# how to find the weights in a portfolio? [closed]

Compute the weights in a portfolio consisting of two kinds of stocks if the expected return on the portfolio is to be $E(K_v)=10\%$, given the following information on the returns on stock 1 and 2: $$\begin{matrix} Scenerio & probability & return K_1 & return K_2 \\ \omega_1 & 0.1 & -10\% & 10\% \\ \omega_2 & 0.3 & 0\% & -5\% \\ \omega_3 & 0.6 & 15\% & 20\% \\ \end{matrix}$$

I found $E(K_1)=8\%$ and $(E_2)=11.5\%$ so $0.08\omega_1 + 0.115\omega_2 = 0.1$
But I don't know how to find the weights? I think the covariance will help me so I found that to equal $0.0109$ but I am not sure if it is correct and I don't know how to find the weights?

## closed as off-topic by Neeraj, olaker♦Feb 21 '16 at 19:08

This question appears to be off-topic.
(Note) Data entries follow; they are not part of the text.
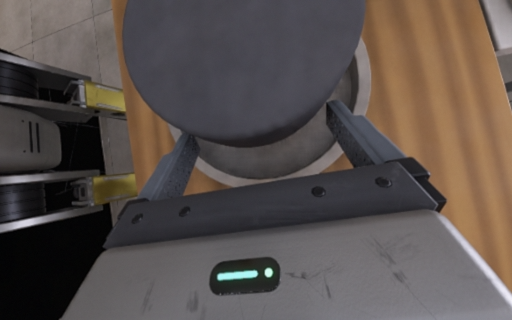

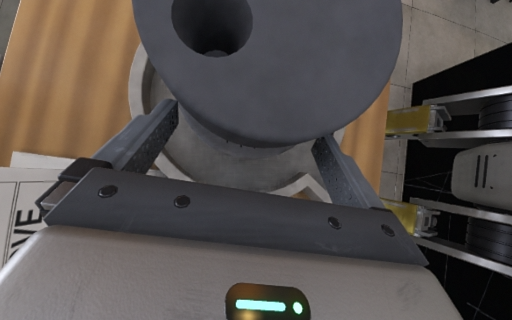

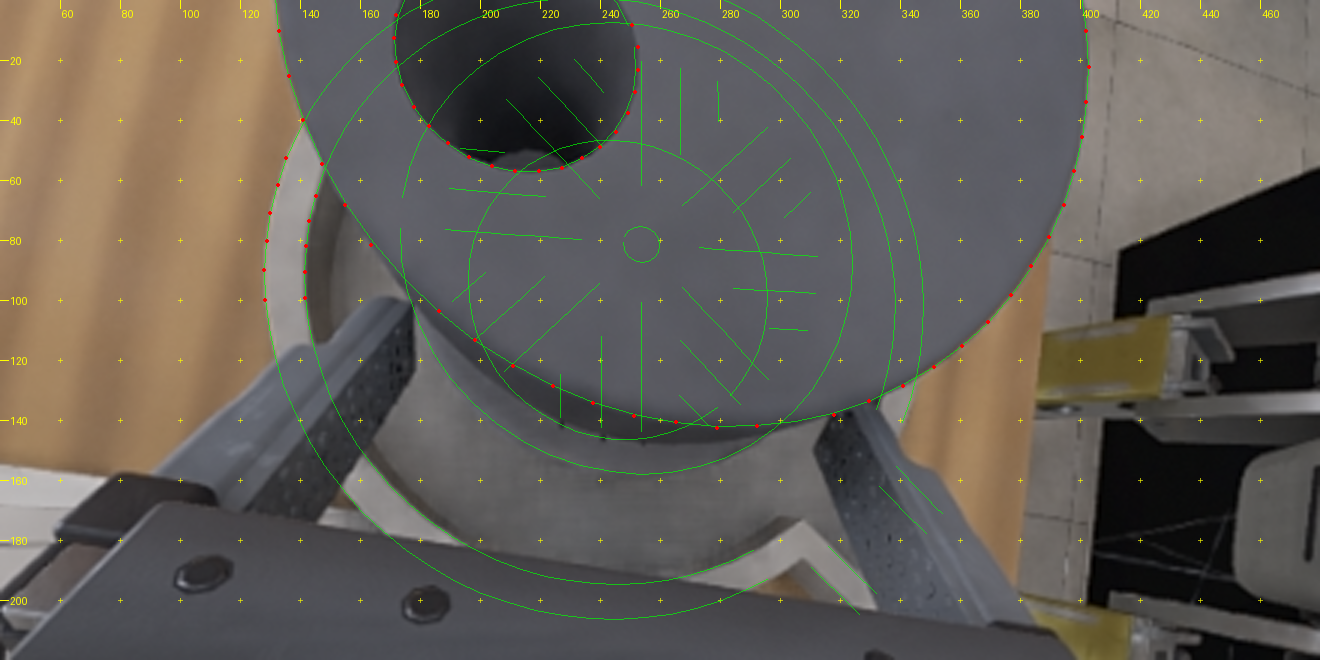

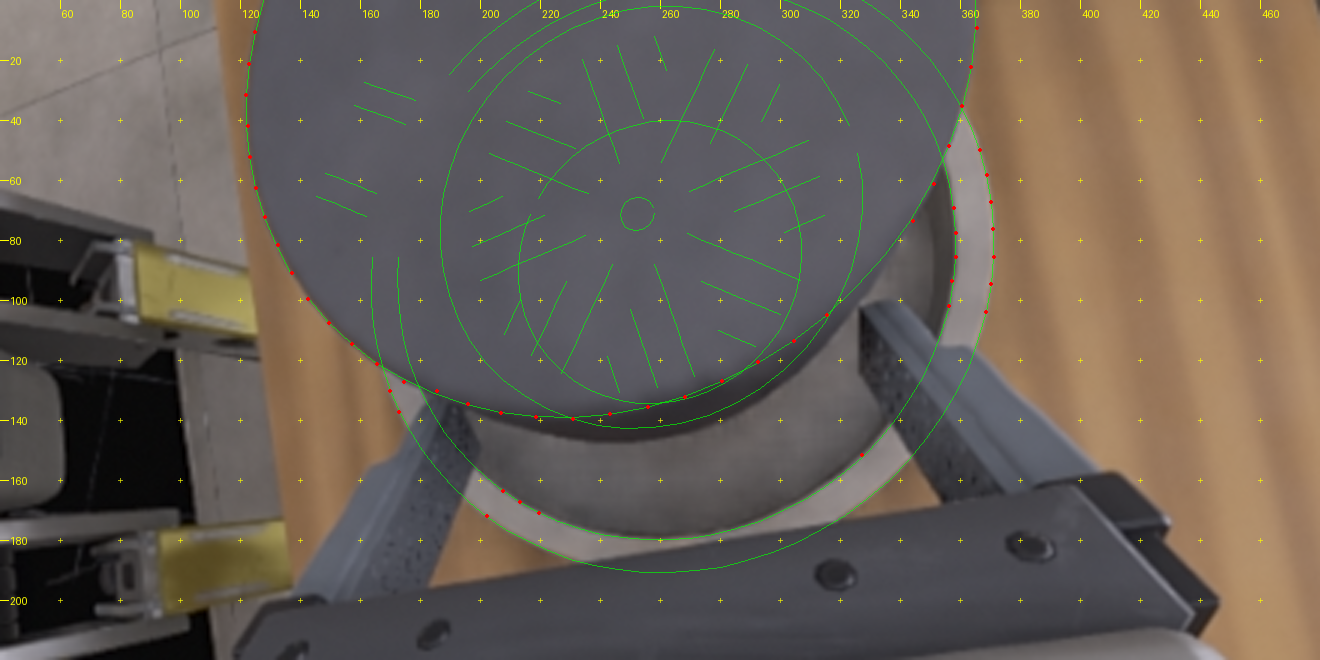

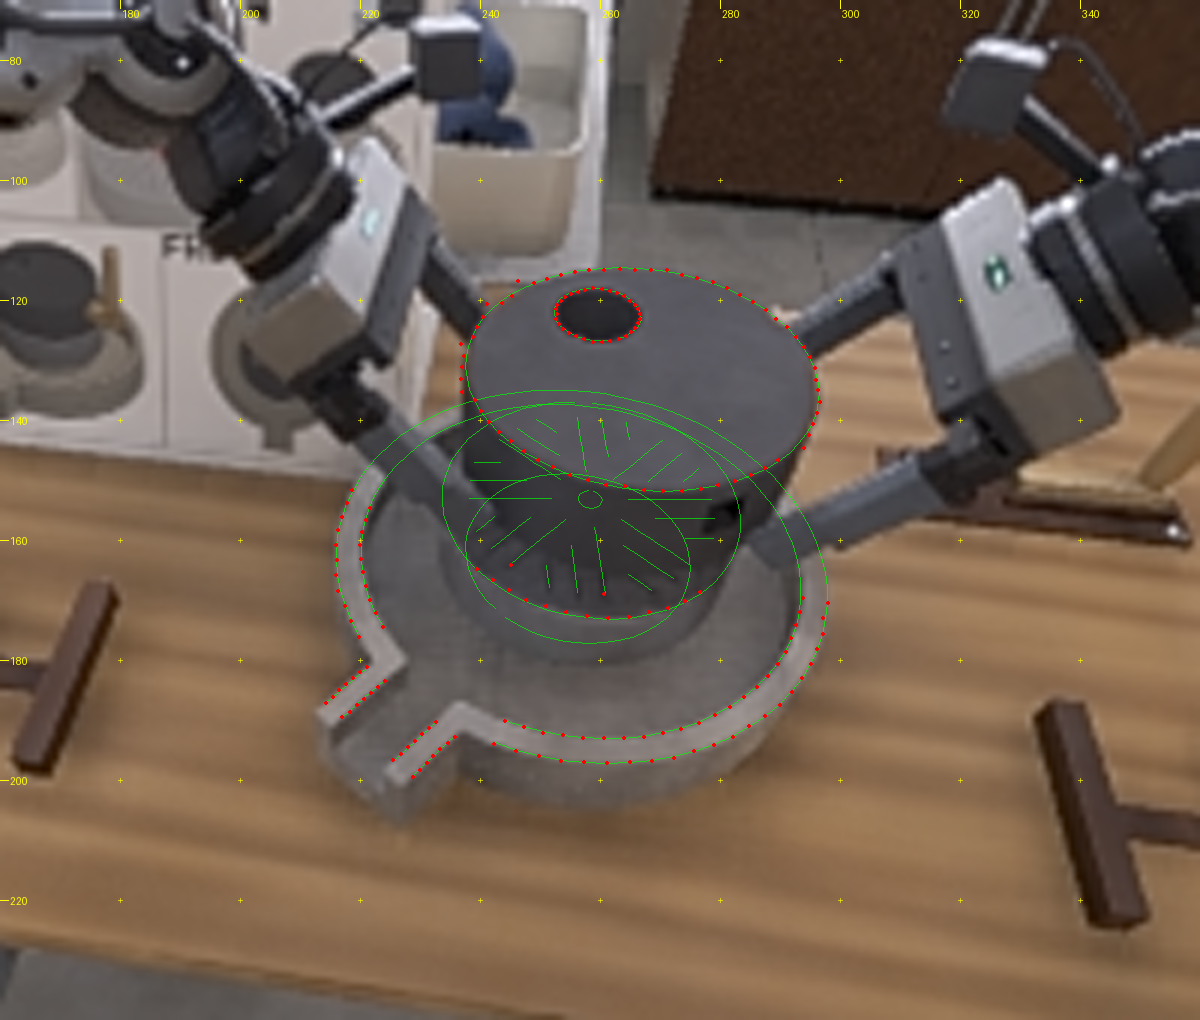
The users who voted to close gave this specific reason:

• "Basic financial questions are off-topic as they are assumed to be common knowledge for those studying or working in the field of quantitative finance." – Neeraj, olaker
If this question can be reworded to fit the rules in the help center, please edit the question.

• your second constraint is $w_1 + w_2=1$. – Neeraj Feb 21 '16 at 17:31
• Nothing is said about variance, so choose weights that minimize your portfolio standard deviation for a expected return of 10% – Neeraj Feb 21 '16 at 17:32
• There are two variables and two constraints. Solve them simultaneously. What more do you want? – Neeraj Feb 21 '16 at 18:01
• @Neeraj How is this basic? it involves linear algebra and calculus right? – BCLC Feb 23 '16 at 18:39
• @Neeraj So this is basic? – BCLC Feb 23 '16 at 18:39

In case of 2 securities, each and every combination of portfolio lies on efficient frontier. In your question, you have given to achieve expected return of exactly 10%. So, we have $$E(R_p)=w_1E(K_1) + w_2E(K_2)=0.10 \tag{1}$$ subject to: $$w_1 + w_2=1 \tag{2}$$ Solve your equation 1 and 2 to get $w_1$ and $w_2$. Resulting weights would lead to minimum variance for given expected return. Variance of portfolio: $$var(R_p)= w_1^2 \sigma_{K_1}^2 + w_2^2 \sigma_{K_2}^2 + 2 w_1 w_2\, cov(K_1, K_2)$$ where, $\sigma_{K_1}$ and $\sigma_{K_2}$ are standard deviation of $K_1$ and $K_2$ respectively.